リビングのソファに力なく座り込んだまでは覚えている。
「入江くん!」
「…大丈夫だ。ちょっと、眩暈が…」
「いやー!しっかりして」
大声出すなよ、現役看護師が。
「…少し、休ませてくれ」
うわあと泣き声がする。
泣きたいくらいの言葉を言われたのは俺の方なんだが、娘が大声を上げて泣いている。
あの言葉で、まさかのダメージなのか。
そうじゃない、と否定したところで後で絶対にからかわれること間違いなしだな。
「…寝る」
その言葉をかろうじて告げて、多分意識がぷっつりと切れた。
* * *
「ほら、初めまして、だろう」
そう促されたにもかかわらず、双方お互いに相手の様子をうかがっていた。
あちらもこちらもおそらく三歳…いや、四歳になろうかという頃合いだ。
覚えているのは、自分と同じような髪形をした顔のこわばった幼女。
こちらはちょっとだけツンと鼻にかけた生意気そうな幼女もどき。
声変わりなどまだするはずもない年端のいかない子どもに女の子の服を着せて自慢げにしていたおふくろの罪は深い。
まだ自我も親の言いなりな頃だ。
自分は女だと思っていた。
いや、女だとか男だとかいう意識は、今ほど明らかではなく、母親の着せる服に母親のセットした髪型。父親は仕事で忙しく、母親とだけ過ごす日常で母親の真似をして生活をする毎日。

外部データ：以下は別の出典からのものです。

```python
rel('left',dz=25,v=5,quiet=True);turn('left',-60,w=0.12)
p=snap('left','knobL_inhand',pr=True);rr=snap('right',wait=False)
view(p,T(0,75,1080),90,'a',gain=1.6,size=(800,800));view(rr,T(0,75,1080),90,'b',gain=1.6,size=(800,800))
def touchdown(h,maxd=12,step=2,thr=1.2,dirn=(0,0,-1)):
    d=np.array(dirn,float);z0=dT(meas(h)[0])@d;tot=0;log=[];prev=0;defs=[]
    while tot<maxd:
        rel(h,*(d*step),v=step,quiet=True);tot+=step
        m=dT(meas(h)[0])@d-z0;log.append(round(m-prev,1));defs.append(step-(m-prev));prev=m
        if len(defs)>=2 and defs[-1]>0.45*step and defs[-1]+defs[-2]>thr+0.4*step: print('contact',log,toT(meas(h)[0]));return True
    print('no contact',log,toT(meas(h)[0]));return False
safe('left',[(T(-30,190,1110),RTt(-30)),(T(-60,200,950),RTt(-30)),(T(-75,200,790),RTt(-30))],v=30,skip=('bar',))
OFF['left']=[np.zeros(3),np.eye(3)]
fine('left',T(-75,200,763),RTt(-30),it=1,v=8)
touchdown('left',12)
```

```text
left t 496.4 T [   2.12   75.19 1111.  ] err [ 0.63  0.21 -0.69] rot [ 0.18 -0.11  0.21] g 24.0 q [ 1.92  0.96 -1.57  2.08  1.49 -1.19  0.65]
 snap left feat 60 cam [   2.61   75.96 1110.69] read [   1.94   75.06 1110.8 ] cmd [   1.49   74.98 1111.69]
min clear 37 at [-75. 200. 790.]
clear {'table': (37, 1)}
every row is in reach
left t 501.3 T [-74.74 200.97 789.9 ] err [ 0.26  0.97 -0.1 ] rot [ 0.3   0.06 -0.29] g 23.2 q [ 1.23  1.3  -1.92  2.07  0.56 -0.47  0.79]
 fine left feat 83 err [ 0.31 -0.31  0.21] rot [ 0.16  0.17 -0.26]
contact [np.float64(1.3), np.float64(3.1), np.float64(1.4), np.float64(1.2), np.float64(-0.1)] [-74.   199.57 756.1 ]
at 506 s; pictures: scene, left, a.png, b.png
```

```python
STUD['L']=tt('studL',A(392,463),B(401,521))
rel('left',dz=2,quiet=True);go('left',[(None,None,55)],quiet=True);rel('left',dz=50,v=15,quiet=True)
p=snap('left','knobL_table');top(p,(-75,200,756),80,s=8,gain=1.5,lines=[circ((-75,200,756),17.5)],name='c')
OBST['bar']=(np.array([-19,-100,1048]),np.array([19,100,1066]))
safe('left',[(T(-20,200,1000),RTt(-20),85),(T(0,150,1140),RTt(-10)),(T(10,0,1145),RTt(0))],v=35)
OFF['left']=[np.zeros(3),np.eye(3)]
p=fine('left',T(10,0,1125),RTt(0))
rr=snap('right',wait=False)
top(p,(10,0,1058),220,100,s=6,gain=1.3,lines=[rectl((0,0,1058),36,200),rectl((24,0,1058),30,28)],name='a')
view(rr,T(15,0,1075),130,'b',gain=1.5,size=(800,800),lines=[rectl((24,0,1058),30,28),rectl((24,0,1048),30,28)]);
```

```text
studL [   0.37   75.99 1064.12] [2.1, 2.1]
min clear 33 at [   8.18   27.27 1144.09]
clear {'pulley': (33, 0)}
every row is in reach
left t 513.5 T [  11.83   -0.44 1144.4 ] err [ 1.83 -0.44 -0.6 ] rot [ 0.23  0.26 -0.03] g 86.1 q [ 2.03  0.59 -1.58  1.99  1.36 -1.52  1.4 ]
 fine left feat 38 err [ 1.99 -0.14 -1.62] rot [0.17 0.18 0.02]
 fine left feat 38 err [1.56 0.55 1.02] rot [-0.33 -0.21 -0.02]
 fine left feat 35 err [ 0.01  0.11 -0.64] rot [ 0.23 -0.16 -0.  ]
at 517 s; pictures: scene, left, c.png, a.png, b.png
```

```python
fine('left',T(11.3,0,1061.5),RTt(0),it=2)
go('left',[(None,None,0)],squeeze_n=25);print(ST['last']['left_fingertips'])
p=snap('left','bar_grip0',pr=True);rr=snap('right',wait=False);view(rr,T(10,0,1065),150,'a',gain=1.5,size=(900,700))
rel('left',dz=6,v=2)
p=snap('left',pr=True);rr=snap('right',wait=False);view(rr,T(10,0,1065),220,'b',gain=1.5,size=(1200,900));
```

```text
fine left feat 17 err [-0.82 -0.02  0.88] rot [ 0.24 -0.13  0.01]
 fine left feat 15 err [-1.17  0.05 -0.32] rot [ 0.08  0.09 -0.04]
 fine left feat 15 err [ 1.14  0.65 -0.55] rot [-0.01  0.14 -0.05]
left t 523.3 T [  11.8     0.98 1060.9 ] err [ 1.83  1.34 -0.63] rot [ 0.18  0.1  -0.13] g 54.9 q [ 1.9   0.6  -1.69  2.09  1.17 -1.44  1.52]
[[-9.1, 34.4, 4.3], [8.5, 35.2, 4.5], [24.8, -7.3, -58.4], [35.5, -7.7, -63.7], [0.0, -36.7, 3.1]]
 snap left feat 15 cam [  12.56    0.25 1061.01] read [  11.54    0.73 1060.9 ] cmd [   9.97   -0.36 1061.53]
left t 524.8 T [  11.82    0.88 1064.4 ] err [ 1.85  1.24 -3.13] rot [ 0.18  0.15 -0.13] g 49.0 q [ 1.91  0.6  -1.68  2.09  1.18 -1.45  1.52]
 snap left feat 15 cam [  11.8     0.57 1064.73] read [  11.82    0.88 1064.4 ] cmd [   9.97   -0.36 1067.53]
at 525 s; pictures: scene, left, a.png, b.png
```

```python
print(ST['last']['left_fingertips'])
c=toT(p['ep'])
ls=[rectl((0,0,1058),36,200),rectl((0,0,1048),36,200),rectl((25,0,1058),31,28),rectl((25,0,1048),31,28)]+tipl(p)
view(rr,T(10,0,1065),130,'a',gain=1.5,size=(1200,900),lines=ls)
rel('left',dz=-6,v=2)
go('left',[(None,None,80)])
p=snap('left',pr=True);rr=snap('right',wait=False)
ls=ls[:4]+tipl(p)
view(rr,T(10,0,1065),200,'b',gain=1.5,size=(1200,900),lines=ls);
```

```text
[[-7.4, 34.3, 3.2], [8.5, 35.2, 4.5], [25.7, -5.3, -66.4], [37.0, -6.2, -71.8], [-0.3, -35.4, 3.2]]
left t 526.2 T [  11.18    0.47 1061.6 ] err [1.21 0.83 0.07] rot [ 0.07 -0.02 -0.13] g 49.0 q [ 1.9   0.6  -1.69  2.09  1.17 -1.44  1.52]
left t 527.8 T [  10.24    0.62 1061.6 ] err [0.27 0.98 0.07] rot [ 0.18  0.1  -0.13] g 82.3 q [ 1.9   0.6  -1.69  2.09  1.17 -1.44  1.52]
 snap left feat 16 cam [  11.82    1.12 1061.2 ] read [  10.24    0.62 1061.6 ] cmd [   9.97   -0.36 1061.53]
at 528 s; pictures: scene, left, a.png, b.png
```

あの悪夢の性別ばれの日を迎えるその日まで、おふくろの望むように生きていた。
おふくろが習いたがっていたピアノを習い、おふくろの好みの絵本には王子さまだのお姫さまだのといった言葉やかわいらしい絵が描かれ、おふくろが欲しかったかわいらしいものに囲まれていた日々。
「ごあいさつは?」
もう一度促されて、仕方なく「こんにちは」と言った途端、こちらをうかがっていた幼女は目をキラキラさせて「こ、こ、こ、こんにちは」と嬉しそうに笑った。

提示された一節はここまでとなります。